Bryan vs. Music is a solo show that is constantly being interrupted by a specially curated 1700-song Spotify playlist. The format always changes, no two shows are the same. But there are always JAMS.
Bryan vs. Music will perform in the 8:35 p.m. block on Friday, August 16.
We love your format, Bryan! Will you tell us how you came up with it, and how it has evolved since you began doing the show?
At Kickstand Comedy Space in PDX, they had a weekly music-based jam that they were accepting suggestions for. I sent them a full night’s worth of songs, and they asked me if I could do that again for two straight years. The jam has since morphed into something else, but I still had this 1000-song Spotify playlist that was just sitting around. I decided to do some shows and burn through some songs, and it started gaining popularity. It’s pretty much stayed the same since its inception, but I find that shows are getting more fast-paced. I started out using 3-5 songs per show, and I’m currently up to 10-12 songs per show. Also I’m simultaneously getting more laid back and more structured with every subsequent show, if that makes sense? Like every show gets closer to a Harold- or Deconstruction- type of structure, but the sort of stuff I’ll allow onstage is changing?
Walk us through your on-stage thought process when one song transitions to the next. What do you listen for and draw from in order to situate yourself in the next scene and a new character?
It boils down to four things: emotional content, lyrical interpretation, rhythm, or placing the song within a historical context. Every song will give us something different, not just for myself but for everyone in the audience as well. Sometimes it’s a literal part of the song that stands out and sometimes it’s just a vibe. But I’m always trying to tie new scenes to earlier scenes to establish callbacks and second beats.
Tell us about the relationship between you and your playlist. How do you put it together? What are your favorite songs on it? Are there songs that against all odds seem to come up in shows over and over again?
The playlist is specially curated by me, with additional input from friends and fans. Some of these songs I’ve listened to exactly once, added to the playlist, and then never listened to again. And any time a song shows up, I delete it. But sometimes clerical errors occur; I have somehow had “Oh Girl” by the Chi-Lites come up in like three different sets. My favorite songs are either the super extreme metal songs I’ve added or pieces of film scores.
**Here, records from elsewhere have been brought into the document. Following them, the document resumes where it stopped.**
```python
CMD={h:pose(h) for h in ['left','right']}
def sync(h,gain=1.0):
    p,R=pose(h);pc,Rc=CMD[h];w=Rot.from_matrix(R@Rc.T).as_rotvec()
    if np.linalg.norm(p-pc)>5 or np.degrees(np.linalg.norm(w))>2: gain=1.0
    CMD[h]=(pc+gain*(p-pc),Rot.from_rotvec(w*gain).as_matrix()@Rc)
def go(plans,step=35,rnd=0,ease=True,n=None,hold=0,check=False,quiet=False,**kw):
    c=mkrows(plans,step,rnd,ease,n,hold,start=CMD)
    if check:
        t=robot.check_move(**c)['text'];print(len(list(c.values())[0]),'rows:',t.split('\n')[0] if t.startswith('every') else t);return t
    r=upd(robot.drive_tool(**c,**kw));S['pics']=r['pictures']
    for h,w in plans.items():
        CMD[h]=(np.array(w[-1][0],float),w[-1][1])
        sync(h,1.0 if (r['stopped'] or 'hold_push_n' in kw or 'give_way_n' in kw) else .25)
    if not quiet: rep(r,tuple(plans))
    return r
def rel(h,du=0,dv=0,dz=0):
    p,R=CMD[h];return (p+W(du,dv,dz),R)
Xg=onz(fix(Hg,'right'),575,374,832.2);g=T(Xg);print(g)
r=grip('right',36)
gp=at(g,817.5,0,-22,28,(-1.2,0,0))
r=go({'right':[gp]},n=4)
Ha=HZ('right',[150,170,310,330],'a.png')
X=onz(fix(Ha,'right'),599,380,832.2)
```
Either you get a very distinct emotional moment, or just all hell breaks loose.
Does music ever win in the age-old struggle between Bryan and Music? Do you ever find yourself stymied by a song? Similarly, do you have a contingency plan in case of technical disaster? What’s your escape hatch if “Music” doesn’t show up for some reason and the show becomes just “Bryan”?
My friends have said that Music won one of the first ever Bryan vs Music sets. And I did recently do a set where the audience had to sing at me. It was absolutely transcendent. A tour de force. Probably the only way I’ll ever do improv to Garth Brooks. I’m at the point in my career where I don’t necessarily get stumped onstage, but if you see me do something movement based, I’ve probably run out of good ideas.
What drew you to solo improv?
The sad answer is that all my groups fell apart at the same time, and it was becoming increasingly difficult to form a new one. But once you start, you immediately see the benefits. I can rehearse for 8 straight hours, create the exact format I want, fly across the country on a whim, I never have to start a group chat to see who can make which date. I used to do regular shows with guest performers, and audiences preferred the solo sets to the guest sets. I’ve always had the idea of expanding Bryan vs Music to a group setting, but the people have spoken. They want just one dude onstage.
If we’re not mistaken, the Countdown Improv Festival will be the farthest that you’ve ever traveled to perform your show. (We’re honored that you’re coming!) What excites you about traveling for improv?
I’m honored that you would have me! The thing I love most about traveling for improv is that I’m still at the stage in life where new improv excites me. I have very little experience with Floridian improv, so I’m curious to see what the Dirty South has to offer! Plus this is a new festival for me, and I think the only people I’ve met before are Kevin Miller and Will Luera, so that’s dozens of new friendships waiting to happen. Plus jam opportunities! Networking!
Finally, we have our own theories about this, but as a Portland resident: how accurate is Portlandia?
If by “Portland” you mean SE Hawthorne between the waterfront and 82nd, then 110% accurate.